In 2015, KPMG issued a controversial report that implicated former Finance Minister Pravin Gordhan in the creation of an illegal intelligence gathering unit of the South African Revenue Service (SARS). This report was seen by elements of the media to be part of a wider Gupta-linked state capture conspiracy, with the aim of forcing Gordhan out of his post.

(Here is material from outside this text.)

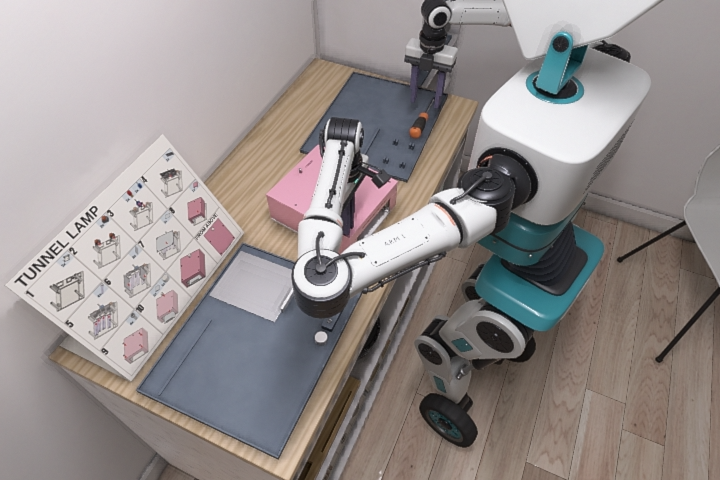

The report was withdrawn by KPMG in September 2017, earning the ire of the Commissioner of SARS, Tom Moyane.
After an internal investigation that found work done for the Gupta family fell "considerably short" of the firm's standards and amid rising political and public backlash, KPMG's senior leadership in South Africa, including its chairman Ahmed Jaffer, CEO Trevor Hoole, COO Steven Louw, and five partners, resigned in September 2017.
Save South Africa, a civil-society group, accused KPMG and UK PR firm Bell Pottinger of playing a "central role in facilitating state capture." Numerous South African companies either fired KPMG in the immediate aftermath of the scandal, or were reconsidering their relationships with the firm  with the international chairman of KPMG, John Veihmeyer, apologising for the conduct of the South African arm and the firm pledged to donate fees earned from Gupta businesses, as well as the withdrawn SARS report to anti-corruption activities.
The Swedish member firm was main sponsor for Swedish biathlete Magdalena Forsberg, six-time world champion and two-time Olympic medalist. Forsberg was working as a tax consultant at the KPMG Sundsvall office parallel to her athletic career.
In February 2008, Phil Mickelson, ranked one of the best golfers in the world, signed a three-year global sponsorship deal with KPMG. As part of the agreement, Mickelson was to wear the KPMG logo on his headwear during all golf related appearances.
The Canadian member firm sponsored skier Alexandre Bilodeau, who won the first gold medal for Canada on home soil in the 2010 Vancouver Olympics. Alexandre's father is a tax partner in the Montreal office.
KPMG and McLaren Technology Group have formed a strategic alliance to apply McLaren Applied Technologies' (MAT) predictive analytics and technology to KPMG's audit and advisory services. McLaren 2015 Formula 1 car has the KPMG logo engraved above the pilot seat.
KPMG ranked in the top two overall in Consultancy Rankings 2009 by OpRisk & Compliance – in recognition of KPMG's experience in risk management.
In 2011, the company was ranked second on the World's Best Outsourcing Advisors – in recognition of the firm's depth of experience, global reach and holistic approach. That same year, the company was inducted into Working Mother Hall of Fame after being honored for 15 years as one of Working Mother magazine's 100 Best Companies for Working Mothers. KPMG was ranked number 13 in Consulting Magazine's Best Firms to Work for in 2016.
In 2017, KPMG was ranked 29th on Fortune list of 100 best companies to work for. That same year, KPMG, along with PwC, Deloitte, and PA Consulting Group, were among the UK's 25 top companies to work for.